Ia menjelaskan, bahwa anggaran Rp84,7 miliar ini realisasi nya ada dua yaitu secara fisik dan secara keuangan. Kalau realisasi fisik sudah lebih dari 90 persen tercapai. Namun realisasi keuangan memang masih rata-rata dalam proses administrasi pembayaran.

"Jadi seluruh anggaran ini sudah kita manfaatkan karena barang sudah dimanfaatkan dan didistribusikan. Anggaran nya digunakan untuk mendukung kegiatan penanganan Covid-19 yang utamanya untuk tracking, untuk memperkuat laboratorium dan treatment," ungkapnya.

Baca juga :Biaya Tes PCR Covid di Bengkulu hanya Rp2,5 juta

Menurutnya, kalau untuk tracking ini termasuk APD karena dalam hal tracing juga menggunakan APD. Sedangkan untuk penguatan laboratorium digunakan untuk membantu perawatan dan lain-lain termasuk yang diberikan ke BBLK untuk peningkatan kapasitas kemampuan pemeriksana tes agar lebih cepat.

Lalu juga mempersiapkan laboratorium di RS Siti Fatimah, termasuk pembangunan ruangan BLT yang dipersiapkan agar bisa melakukan pemeriksaan PCR dan juga mengadakan peralatannya.

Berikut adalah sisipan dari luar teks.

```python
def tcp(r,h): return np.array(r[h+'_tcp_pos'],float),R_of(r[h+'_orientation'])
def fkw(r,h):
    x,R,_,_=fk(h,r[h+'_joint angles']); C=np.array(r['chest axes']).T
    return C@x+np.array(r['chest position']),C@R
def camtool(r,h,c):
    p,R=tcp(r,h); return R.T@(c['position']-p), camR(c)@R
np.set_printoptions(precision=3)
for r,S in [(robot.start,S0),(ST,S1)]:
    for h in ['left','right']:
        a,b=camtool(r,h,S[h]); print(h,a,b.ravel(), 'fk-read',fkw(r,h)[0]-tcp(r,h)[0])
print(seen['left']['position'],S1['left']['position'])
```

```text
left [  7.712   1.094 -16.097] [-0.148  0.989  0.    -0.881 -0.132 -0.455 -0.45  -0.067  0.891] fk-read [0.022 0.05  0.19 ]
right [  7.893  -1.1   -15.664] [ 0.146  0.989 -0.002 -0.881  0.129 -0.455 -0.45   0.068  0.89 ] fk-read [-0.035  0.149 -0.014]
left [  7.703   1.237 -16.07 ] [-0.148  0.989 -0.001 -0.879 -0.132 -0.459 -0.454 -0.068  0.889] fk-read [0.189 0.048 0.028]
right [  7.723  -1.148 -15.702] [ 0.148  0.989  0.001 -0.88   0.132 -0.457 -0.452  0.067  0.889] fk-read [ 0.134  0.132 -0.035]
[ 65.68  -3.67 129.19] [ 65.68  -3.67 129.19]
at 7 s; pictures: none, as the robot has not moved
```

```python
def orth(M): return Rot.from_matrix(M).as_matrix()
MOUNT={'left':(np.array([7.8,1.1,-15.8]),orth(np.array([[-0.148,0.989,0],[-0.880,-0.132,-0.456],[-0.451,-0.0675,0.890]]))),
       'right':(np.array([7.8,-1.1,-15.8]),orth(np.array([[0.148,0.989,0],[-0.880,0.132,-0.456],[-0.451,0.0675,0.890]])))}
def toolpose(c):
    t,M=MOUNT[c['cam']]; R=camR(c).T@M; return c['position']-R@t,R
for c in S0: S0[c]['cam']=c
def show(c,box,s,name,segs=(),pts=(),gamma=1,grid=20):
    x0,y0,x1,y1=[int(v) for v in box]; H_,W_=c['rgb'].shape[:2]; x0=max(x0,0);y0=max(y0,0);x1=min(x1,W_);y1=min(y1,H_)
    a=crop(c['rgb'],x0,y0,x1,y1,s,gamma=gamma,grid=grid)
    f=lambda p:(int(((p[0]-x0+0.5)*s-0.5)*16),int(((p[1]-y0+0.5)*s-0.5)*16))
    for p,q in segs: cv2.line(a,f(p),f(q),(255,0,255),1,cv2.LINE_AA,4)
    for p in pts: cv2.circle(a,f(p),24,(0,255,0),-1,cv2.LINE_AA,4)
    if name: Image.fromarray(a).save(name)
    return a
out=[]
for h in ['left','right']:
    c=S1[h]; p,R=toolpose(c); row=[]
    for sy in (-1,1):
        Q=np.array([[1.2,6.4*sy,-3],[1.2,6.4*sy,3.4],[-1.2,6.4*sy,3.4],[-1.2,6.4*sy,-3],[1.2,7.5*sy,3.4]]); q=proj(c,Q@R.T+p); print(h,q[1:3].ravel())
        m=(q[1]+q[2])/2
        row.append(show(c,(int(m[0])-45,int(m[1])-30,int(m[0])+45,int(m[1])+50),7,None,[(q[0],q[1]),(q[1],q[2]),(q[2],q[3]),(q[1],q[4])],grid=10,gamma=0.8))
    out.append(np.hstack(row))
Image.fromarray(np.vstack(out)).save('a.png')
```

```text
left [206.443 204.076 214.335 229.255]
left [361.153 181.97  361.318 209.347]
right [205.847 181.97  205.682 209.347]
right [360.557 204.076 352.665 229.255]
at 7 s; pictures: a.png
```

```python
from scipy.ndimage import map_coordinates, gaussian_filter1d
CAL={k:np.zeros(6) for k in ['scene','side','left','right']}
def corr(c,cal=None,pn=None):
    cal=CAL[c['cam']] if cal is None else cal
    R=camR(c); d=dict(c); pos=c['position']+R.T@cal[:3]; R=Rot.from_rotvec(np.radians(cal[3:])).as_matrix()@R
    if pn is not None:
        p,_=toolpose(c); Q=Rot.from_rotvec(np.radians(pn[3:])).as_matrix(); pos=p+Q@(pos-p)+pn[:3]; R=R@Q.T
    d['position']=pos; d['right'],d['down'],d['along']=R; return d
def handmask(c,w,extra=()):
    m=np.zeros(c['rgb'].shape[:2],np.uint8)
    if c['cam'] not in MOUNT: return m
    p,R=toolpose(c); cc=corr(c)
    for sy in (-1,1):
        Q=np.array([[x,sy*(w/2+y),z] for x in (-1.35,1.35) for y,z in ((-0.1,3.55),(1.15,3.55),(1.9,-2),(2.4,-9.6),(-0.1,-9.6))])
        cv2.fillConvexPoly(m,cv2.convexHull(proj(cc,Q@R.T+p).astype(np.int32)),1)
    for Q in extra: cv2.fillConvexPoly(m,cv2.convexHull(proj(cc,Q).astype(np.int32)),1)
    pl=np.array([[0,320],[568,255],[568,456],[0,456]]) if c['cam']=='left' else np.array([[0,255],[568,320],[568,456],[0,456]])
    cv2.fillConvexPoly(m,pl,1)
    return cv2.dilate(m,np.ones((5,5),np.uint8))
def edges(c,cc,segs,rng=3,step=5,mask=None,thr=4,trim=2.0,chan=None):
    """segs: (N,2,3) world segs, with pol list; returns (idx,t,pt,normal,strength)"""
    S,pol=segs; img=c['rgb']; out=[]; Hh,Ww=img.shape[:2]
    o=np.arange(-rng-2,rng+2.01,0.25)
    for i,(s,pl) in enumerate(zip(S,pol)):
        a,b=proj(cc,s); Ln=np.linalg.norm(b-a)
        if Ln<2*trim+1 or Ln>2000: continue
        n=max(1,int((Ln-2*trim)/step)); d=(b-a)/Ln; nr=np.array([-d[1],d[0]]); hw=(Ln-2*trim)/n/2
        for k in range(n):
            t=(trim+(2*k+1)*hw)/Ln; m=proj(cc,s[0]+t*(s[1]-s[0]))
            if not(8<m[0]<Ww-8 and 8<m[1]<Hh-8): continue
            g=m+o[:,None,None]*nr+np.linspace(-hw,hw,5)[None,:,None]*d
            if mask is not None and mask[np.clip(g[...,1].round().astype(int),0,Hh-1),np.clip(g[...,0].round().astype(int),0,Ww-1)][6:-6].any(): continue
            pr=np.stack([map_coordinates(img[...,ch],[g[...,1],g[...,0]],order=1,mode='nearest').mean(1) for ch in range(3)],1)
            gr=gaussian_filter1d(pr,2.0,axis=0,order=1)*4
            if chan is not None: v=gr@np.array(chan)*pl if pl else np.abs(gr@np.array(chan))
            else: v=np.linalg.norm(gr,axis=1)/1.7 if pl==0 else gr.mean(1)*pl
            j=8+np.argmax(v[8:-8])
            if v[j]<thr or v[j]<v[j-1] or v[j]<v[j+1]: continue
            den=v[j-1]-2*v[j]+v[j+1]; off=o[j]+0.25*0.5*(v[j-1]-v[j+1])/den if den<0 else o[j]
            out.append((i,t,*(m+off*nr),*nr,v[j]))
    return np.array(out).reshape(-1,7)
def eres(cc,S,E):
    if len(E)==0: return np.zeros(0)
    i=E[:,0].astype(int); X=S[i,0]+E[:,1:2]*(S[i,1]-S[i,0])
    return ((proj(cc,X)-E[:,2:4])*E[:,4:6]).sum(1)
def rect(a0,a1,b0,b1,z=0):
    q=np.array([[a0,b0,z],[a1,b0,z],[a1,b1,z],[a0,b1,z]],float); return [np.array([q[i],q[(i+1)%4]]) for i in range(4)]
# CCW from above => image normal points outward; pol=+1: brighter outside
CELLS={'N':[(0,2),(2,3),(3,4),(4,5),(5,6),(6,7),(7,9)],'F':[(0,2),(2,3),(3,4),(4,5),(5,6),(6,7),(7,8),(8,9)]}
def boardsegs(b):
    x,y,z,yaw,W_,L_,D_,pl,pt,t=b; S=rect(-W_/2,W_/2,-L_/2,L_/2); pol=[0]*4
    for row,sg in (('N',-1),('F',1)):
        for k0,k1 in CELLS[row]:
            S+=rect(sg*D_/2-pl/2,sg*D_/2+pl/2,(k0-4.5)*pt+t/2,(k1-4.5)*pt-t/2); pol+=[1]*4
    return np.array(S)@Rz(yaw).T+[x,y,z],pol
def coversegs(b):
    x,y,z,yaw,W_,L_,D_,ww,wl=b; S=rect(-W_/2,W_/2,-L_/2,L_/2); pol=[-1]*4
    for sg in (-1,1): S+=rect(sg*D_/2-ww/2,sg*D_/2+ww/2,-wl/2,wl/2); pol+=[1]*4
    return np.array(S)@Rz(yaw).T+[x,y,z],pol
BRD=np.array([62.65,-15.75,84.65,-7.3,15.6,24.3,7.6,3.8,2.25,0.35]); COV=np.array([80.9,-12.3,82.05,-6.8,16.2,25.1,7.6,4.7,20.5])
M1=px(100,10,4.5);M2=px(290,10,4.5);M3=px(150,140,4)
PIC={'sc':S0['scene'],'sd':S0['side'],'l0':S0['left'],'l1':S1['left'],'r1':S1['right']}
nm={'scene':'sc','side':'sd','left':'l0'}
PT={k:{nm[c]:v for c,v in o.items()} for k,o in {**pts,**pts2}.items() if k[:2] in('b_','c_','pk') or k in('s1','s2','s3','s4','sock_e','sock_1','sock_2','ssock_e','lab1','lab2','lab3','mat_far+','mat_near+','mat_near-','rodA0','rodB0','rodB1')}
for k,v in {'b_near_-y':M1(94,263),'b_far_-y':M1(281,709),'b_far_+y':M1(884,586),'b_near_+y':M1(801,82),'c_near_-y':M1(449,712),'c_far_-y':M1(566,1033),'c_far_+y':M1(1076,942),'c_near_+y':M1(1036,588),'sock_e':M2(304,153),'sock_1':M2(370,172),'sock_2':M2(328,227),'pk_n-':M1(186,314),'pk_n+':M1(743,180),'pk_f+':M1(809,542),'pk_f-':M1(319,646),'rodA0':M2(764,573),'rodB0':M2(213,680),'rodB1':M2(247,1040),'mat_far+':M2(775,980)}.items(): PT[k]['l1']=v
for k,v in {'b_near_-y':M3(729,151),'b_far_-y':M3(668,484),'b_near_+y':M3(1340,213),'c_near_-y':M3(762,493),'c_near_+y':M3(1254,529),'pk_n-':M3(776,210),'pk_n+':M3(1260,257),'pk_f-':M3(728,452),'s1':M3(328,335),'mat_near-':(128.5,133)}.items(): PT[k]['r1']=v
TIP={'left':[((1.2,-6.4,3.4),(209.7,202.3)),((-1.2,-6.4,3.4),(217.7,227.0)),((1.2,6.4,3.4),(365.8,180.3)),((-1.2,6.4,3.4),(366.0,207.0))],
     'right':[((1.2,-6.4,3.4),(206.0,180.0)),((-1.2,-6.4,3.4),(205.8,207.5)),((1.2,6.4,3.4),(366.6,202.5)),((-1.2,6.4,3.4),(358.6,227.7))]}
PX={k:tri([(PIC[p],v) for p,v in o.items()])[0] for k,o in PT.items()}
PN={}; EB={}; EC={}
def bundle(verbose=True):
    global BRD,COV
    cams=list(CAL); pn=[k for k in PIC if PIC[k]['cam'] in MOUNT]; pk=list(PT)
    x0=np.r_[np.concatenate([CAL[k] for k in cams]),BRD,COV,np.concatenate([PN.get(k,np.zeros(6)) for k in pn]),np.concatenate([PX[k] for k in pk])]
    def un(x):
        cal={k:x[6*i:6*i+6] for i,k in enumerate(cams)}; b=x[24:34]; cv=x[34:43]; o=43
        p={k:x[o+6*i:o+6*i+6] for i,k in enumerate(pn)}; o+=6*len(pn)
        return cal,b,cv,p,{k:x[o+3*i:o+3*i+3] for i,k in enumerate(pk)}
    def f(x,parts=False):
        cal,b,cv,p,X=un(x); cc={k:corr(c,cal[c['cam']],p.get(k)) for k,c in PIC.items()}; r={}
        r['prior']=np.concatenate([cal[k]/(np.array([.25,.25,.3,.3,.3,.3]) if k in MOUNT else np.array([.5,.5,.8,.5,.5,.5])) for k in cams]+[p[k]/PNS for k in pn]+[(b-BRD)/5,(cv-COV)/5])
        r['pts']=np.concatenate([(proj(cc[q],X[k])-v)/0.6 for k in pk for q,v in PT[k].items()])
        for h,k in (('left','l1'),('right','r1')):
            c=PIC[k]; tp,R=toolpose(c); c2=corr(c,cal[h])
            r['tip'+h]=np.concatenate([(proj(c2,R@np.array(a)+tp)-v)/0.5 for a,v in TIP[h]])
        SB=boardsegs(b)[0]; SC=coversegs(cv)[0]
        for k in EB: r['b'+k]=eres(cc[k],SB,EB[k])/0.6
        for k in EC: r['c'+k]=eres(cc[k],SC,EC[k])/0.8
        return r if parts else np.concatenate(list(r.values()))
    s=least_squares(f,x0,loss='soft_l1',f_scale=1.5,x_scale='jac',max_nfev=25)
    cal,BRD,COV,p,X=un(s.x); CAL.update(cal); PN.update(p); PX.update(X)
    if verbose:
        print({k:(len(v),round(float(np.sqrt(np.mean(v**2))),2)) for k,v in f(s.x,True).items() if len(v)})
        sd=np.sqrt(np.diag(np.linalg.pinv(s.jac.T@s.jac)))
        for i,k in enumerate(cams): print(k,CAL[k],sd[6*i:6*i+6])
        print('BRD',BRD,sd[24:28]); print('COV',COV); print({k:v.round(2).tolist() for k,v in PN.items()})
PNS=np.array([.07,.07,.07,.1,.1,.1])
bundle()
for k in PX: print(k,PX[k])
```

"Untuk APD tentu menempati posisi yang cukup besar karena APD ini banyak juga yang digunakan untuk karantina. Lalu untuk treatment,  provinsi menyiapkan tempat karantina yaitu di Rumah Sehat Wisama Atlet. Di sana ada ODP Center dan PDP Center untuk yang ringan serta pusat screening," bebernya.

Menurut Lesty, tentu itu juga memerlukan biaya yang tidak kecil. Sebab meliputi kebutuhan sarana prasarana sampai melakukan penyekatan ruangan, akomodasi, konsumsi, biaya tenaga kesehatan, insentif dan lain-lain termasuk obat-obatan.

"Untuk itu anggaran yang ada tentu tidak cukup, karena peruntungan kita hanya untuk sampai Juni dan sekarang kita akan mengajukan anggaran kembali," katanya.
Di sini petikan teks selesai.